Jules Bourbeau ’25
With no access to cellphones, the internet, or even a postal service, the 19th century men working on fishing and trading vessels needed to find another way to make sure that they occupied space in the minds of their loved ones at home. To accomplish this, they used sailor’s valentines: small octagonal boxes or frames filled in with a mosaic of tiny seashells. The intricate designs were typically geometric in nature, but some featured messages or images, with hearts and flowers being popular motifs. They are truly extraordinary works of art, with their soft yet eye-catching colors and minuscule shells packed into every square inch.
Today, you can find reproductions for sale in seaside knick-knack shops, especially on Nantucket. The genuine artifacts from the nineteenth century fetch quite a high price and are significantly more difficult to find. In all my years of perusing antique stores across New England, I have yet to see one myself. I became interested in the artform because the idea of a grizzled seaman painstakingly gathering shells off the beach and sticking them in elaborate patterns as a show of dedication to someone back home roused my curiosity. I could imagine his calloused hands forming cockles into carnations, betraying his tough exterior out of a desire to create something that someone else may find beautiful.
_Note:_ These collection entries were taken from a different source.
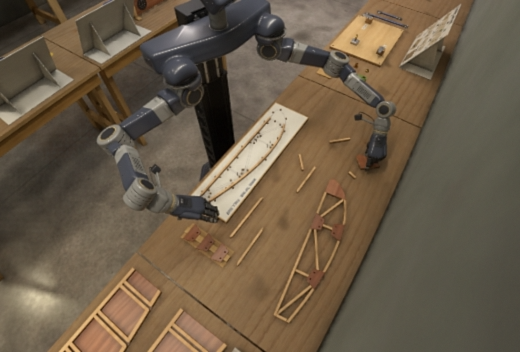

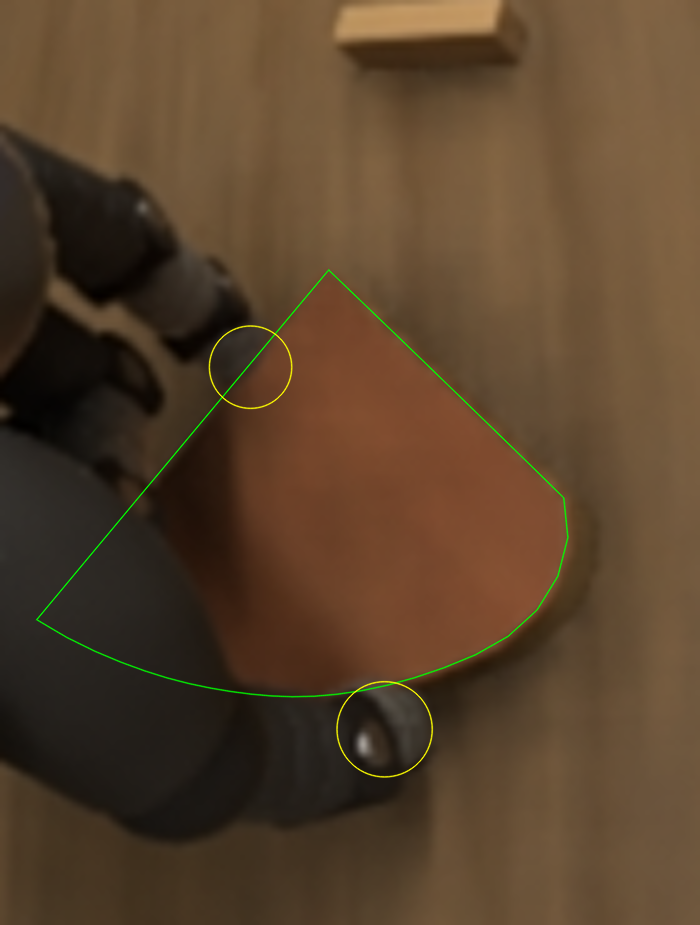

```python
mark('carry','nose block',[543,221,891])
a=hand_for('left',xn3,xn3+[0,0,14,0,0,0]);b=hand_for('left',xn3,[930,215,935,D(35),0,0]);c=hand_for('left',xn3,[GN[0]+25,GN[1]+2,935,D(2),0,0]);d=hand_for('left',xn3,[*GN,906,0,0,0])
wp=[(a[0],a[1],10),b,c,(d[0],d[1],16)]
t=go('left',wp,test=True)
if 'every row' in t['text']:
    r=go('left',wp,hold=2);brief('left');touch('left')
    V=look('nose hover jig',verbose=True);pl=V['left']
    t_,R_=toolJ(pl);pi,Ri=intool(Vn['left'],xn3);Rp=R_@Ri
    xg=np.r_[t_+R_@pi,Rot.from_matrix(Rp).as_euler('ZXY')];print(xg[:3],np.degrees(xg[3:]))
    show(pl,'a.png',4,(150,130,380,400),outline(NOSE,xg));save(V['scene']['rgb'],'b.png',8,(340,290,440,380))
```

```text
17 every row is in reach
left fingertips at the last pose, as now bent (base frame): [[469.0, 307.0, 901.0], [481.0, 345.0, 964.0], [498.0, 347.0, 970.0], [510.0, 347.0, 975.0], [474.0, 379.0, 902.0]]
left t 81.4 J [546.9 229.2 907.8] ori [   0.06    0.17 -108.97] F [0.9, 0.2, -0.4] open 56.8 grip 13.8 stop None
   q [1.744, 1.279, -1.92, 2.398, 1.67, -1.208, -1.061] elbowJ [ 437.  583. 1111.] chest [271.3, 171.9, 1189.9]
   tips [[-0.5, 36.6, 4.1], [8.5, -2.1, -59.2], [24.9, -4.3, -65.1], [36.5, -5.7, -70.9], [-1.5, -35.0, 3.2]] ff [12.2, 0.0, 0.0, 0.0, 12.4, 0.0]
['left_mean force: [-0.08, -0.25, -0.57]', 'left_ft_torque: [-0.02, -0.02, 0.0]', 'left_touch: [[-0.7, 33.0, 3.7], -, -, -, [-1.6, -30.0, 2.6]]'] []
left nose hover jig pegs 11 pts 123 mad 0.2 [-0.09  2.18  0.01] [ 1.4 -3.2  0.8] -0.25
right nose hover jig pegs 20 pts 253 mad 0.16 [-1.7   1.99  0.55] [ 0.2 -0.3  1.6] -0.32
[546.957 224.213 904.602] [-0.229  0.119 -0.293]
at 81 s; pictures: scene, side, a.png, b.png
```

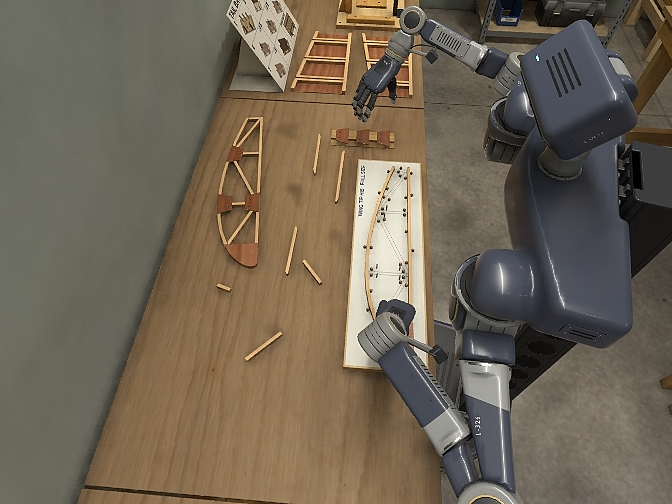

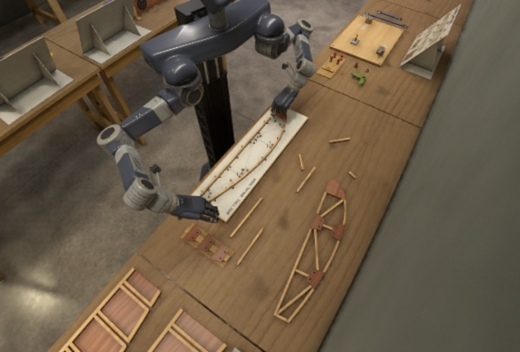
Unfortunately, the reality is quite a bit less romantic, but, as is often the case with history, just as interesting. While it is likely that some sailors’ valentines were created by the sailors themselves, most of them were simply purchased as souvenirs—much like they are today. One clue pointing towards this fact is that most of the shells used in the craft are from species of mollusk originating in the West Indies. This is not entirely unusual, considering that the sailors would indeed have frequently stopped in the region, but wouldn’t one expect to find a whole host of worldwide shells considering the scope of the sailors’ journeys? The truth is, most sailors’ valentines were actually made by women from Barbados, which just so happened to be the last stop before home on many voyages returning to New England. Essentially, sailors would buy sailors’ valentines from these talented women as a last-minute gift.
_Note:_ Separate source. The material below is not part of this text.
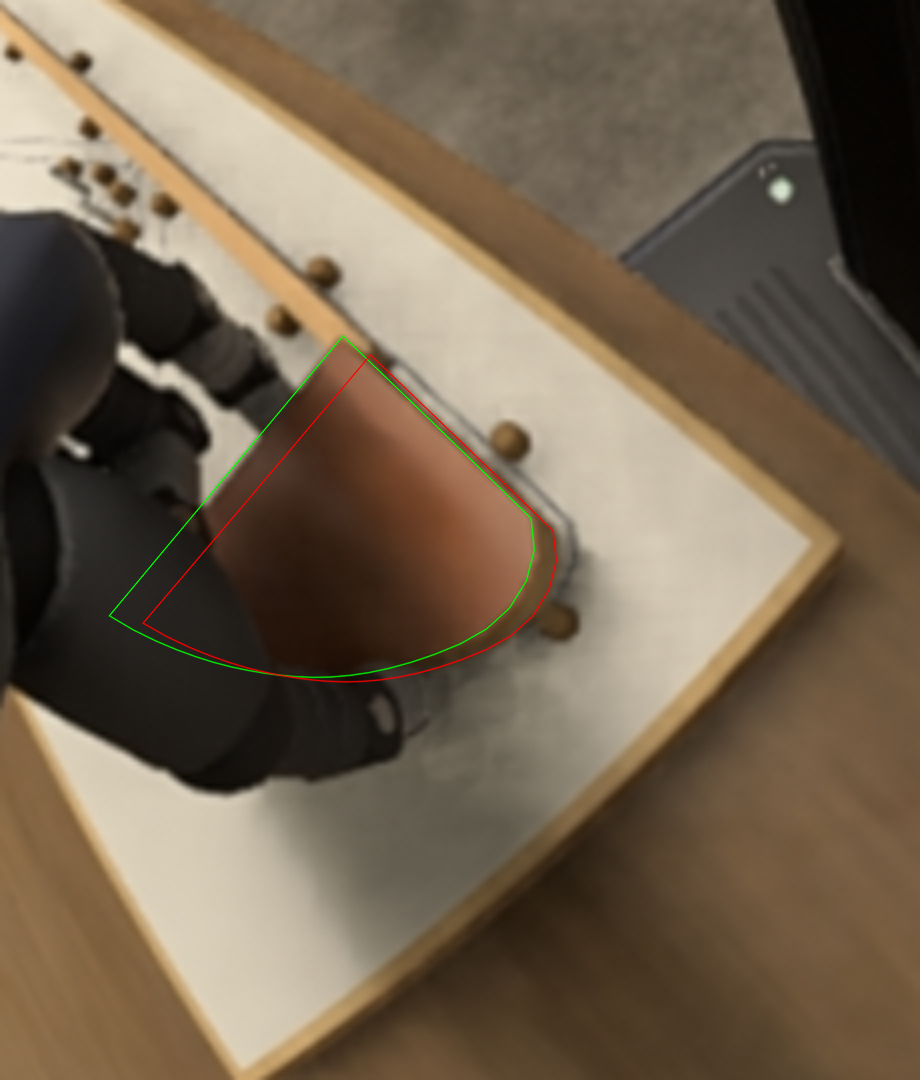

Despite having had my fantasies crushed, I decided to try my hand at making my own sailors’ valentine anyways. However, as a college student in Hartford and not a 19th century sailor, I would need to resort to a less adventurous source of shells: the Michael’s in East Hartford. It was there that I also acquired the frame, which was hexagonal rather than octagonal, but I had thrown historical accuracy out the window the moment that a chain craft supply store got involved.
Over the course of the next week, I sorted out and arranged my shells until I had completely filled the frame. I estimate that I used about 150 individual shells, ranging from nautilus-like spirals to long, thin cones. While my final product may not be as colorful or intricate as my inspirations, it does have something that the originals do not: it was made with its recipient in mind.